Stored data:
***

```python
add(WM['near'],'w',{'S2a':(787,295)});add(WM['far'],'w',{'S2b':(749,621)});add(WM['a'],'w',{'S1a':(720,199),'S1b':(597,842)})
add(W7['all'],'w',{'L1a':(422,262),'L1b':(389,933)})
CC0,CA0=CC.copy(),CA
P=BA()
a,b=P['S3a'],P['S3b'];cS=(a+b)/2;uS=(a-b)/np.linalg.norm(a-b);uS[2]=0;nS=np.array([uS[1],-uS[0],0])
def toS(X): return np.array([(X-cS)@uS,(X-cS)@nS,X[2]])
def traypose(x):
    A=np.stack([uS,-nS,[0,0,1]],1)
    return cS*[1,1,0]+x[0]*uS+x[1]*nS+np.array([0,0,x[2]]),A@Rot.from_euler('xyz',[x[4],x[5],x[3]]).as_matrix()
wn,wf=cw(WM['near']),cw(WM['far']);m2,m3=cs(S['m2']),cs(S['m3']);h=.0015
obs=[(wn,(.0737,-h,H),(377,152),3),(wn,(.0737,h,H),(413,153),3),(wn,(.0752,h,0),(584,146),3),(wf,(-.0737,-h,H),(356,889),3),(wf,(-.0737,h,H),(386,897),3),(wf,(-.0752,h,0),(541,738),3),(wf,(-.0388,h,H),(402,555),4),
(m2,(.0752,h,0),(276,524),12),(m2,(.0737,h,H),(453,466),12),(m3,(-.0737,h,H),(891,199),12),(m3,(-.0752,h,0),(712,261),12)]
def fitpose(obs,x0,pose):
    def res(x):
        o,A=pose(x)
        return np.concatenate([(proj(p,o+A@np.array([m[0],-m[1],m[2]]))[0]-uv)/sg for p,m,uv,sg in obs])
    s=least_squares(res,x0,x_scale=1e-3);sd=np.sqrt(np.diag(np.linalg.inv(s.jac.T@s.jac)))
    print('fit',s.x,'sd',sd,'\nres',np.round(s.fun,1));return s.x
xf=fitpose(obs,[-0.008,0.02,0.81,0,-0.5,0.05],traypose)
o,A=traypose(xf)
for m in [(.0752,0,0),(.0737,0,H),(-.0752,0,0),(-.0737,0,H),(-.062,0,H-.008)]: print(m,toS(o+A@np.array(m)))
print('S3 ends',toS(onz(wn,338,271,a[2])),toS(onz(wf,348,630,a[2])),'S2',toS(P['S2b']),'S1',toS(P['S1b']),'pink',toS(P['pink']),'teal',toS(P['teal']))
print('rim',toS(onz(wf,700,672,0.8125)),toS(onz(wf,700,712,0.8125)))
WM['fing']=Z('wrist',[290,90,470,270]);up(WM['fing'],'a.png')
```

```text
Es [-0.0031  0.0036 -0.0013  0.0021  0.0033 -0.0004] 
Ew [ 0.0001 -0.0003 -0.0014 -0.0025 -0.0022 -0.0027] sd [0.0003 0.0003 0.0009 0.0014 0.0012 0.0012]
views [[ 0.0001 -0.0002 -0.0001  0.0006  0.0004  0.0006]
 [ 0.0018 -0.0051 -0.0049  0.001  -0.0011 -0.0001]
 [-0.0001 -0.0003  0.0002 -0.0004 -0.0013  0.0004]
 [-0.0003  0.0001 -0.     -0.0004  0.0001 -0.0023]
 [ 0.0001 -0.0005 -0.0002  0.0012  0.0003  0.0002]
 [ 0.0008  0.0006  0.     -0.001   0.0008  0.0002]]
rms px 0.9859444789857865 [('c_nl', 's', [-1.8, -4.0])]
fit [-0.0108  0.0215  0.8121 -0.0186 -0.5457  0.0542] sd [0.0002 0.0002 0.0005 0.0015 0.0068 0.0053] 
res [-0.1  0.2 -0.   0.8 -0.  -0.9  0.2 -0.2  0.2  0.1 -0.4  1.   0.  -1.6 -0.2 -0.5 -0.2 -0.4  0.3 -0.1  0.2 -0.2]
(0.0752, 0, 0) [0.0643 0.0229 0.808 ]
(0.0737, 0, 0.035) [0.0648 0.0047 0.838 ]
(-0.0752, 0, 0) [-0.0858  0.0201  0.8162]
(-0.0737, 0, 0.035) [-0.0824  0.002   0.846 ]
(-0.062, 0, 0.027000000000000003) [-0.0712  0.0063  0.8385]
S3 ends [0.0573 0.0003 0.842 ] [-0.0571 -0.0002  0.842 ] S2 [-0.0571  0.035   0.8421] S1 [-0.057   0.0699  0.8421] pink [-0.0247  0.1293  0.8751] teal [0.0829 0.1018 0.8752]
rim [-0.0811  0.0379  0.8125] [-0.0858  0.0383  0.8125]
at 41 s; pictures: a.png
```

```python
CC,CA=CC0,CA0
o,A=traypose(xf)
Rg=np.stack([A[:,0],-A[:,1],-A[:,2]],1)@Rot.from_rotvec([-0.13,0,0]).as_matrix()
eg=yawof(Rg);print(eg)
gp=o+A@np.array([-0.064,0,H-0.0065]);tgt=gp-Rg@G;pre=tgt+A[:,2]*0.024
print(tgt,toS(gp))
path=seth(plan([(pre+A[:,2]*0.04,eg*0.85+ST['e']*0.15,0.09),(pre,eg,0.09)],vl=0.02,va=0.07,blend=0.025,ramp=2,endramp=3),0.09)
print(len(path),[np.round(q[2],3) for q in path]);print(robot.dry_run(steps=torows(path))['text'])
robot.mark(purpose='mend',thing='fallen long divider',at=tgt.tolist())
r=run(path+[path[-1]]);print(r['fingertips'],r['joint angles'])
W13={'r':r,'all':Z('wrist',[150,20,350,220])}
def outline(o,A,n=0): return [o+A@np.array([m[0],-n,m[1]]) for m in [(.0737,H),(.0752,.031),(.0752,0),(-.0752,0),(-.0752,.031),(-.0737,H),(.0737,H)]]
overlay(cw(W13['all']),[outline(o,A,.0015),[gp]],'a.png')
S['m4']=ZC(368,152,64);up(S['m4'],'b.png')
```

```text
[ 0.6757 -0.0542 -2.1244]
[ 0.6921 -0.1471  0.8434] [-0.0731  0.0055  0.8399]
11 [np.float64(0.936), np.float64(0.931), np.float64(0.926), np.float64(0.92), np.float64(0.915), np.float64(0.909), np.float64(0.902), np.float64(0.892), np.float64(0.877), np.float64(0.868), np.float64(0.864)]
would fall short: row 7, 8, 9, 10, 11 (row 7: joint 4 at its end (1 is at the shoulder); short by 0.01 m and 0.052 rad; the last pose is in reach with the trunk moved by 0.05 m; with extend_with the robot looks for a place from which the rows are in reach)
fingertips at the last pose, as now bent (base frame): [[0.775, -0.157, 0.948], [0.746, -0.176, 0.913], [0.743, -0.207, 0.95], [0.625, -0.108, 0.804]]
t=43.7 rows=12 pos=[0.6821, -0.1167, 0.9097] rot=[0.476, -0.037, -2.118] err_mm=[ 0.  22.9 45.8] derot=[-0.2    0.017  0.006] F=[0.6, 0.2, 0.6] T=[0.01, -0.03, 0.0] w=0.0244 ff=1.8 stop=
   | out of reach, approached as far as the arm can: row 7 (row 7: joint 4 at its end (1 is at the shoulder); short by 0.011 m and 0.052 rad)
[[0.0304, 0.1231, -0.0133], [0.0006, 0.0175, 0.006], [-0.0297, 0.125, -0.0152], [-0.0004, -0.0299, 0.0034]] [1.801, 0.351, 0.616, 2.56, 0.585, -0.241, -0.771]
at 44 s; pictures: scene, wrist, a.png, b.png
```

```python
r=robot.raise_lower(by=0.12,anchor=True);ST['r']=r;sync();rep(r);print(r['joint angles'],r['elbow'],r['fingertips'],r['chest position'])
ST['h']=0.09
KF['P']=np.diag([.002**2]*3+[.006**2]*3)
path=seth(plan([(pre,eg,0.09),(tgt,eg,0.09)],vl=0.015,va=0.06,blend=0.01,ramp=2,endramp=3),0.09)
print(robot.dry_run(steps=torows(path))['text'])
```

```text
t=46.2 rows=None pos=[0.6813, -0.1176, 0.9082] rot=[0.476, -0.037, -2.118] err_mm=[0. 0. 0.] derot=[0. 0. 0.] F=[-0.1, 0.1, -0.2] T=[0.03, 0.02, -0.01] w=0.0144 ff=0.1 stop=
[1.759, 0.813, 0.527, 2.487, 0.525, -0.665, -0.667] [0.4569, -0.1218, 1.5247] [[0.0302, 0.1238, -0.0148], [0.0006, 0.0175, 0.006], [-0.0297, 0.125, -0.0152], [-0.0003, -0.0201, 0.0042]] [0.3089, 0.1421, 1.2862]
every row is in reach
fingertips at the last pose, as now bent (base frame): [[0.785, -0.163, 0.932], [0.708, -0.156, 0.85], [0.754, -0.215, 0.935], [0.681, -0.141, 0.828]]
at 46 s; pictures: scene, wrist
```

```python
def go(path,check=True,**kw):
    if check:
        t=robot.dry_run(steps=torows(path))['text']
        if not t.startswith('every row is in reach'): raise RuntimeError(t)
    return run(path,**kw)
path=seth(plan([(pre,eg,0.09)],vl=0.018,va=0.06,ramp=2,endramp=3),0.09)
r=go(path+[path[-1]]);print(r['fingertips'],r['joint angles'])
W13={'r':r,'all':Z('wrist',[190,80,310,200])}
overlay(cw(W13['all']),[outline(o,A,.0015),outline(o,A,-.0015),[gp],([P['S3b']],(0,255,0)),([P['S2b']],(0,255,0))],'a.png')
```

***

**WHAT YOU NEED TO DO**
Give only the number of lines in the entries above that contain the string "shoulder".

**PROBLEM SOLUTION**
2